For some context, a typical (time model) plot generated by means of plot_seromodel looks like:

image

However, when we plot the results from implementing the "constant" model:

seromodel <- fit_seromodel(
  serosurvey = serosurvey,
  model_type = "constant"
)
plot_seromodel(seromodel, serosurvey)

It looks like:

image

The reason for this is that, in the case of constant FOI models, we only estimate one value of the FOI and its corresponding R-hat, meaning that there is some ambiguity about whether to plot the constant FOI value as a function of age or time (e.g.):

image

The solution for this may be to add an option to plot_seromodel that enables this plot for the constant model case, plotting the FOI and the rhats as a function of time as default when some boolean is TRUE (plot_single_estimates):

plot_seromodel(
  seromodel = seromodel,
  serosurvey = serosurvey,
  plot_single_estimates = TRUE,
  single_estimates_x = "time"
  )

@zmcucunuba, please let me know what you think of this solution.

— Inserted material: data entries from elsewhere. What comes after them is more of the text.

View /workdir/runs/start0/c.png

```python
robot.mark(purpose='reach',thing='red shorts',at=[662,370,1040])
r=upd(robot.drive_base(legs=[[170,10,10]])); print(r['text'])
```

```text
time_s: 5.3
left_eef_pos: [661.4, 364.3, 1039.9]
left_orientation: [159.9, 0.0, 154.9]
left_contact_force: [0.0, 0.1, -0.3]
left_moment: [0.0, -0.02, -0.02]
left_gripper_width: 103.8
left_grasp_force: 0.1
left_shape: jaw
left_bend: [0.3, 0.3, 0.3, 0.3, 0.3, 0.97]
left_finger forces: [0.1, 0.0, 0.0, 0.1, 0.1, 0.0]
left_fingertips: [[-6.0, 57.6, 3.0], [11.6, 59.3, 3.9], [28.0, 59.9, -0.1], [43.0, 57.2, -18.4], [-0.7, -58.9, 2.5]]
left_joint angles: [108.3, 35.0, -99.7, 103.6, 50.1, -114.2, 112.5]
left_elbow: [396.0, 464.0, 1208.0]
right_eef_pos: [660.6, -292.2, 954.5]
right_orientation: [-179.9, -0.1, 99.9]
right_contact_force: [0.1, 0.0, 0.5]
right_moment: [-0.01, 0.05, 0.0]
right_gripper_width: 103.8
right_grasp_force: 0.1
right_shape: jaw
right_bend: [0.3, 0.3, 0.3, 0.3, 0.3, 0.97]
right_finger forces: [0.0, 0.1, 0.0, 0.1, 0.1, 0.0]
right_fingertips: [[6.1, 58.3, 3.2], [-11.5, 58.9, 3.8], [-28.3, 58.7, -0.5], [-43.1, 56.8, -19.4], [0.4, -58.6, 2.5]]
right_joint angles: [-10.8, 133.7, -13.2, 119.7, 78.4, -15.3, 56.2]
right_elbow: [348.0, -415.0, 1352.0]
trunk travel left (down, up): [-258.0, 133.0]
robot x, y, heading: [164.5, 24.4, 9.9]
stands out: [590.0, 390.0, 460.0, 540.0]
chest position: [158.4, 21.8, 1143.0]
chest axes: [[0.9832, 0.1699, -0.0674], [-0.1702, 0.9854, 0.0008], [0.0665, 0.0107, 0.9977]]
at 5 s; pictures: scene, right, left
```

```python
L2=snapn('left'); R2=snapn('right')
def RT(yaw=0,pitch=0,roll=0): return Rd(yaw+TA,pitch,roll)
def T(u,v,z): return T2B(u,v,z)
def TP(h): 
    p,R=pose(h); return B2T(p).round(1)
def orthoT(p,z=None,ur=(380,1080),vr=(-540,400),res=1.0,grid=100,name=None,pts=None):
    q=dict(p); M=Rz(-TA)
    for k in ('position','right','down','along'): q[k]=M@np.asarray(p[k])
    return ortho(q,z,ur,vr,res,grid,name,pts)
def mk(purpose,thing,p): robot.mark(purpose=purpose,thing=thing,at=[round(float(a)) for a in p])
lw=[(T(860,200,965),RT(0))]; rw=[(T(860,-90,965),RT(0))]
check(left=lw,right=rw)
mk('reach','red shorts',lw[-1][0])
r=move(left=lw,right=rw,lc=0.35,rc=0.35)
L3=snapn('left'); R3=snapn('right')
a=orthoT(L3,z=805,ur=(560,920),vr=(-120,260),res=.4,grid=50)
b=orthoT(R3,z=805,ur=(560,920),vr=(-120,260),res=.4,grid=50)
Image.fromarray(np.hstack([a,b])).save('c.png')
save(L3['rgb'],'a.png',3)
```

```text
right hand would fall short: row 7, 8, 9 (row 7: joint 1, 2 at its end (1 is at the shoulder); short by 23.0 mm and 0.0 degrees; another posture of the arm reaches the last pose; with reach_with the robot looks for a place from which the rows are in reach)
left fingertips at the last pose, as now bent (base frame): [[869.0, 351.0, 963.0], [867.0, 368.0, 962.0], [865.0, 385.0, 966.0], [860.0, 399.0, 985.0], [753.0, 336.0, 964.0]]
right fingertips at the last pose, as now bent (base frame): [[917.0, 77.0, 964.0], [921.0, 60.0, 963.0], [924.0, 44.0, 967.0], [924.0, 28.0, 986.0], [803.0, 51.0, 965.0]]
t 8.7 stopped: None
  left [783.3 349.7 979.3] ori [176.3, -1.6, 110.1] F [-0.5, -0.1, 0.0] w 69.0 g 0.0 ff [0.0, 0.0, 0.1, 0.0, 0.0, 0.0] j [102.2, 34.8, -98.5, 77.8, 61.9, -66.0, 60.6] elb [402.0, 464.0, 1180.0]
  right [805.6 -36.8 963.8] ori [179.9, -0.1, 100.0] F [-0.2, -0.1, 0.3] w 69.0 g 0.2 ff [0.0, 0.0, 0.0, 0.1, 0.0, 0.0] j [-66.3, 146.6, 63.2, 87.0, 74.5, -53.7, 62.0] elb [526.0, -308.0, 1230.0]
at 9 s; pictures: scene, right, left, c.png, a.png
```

ntorresd commented 2 months ago

In #200 @ben18785 pointed out that users may want to suppress the summary at the top from the plot generated by plot_seromodel:

With the plotting, is there a way to suppress the written text at the top? I can imagine people wanting to put these into a publication and they may not want the written text.

This can easily be solved by adding an option to include it or not, such that:

plot_seromodel(
  seromodel = seromodel,
  serosurvey = serosurvey,
  plot_single_estimates = TRUE,
  include_summary = FALSE
  )

would return:

image

I want to address this here as its related to plot_seromodel options as well.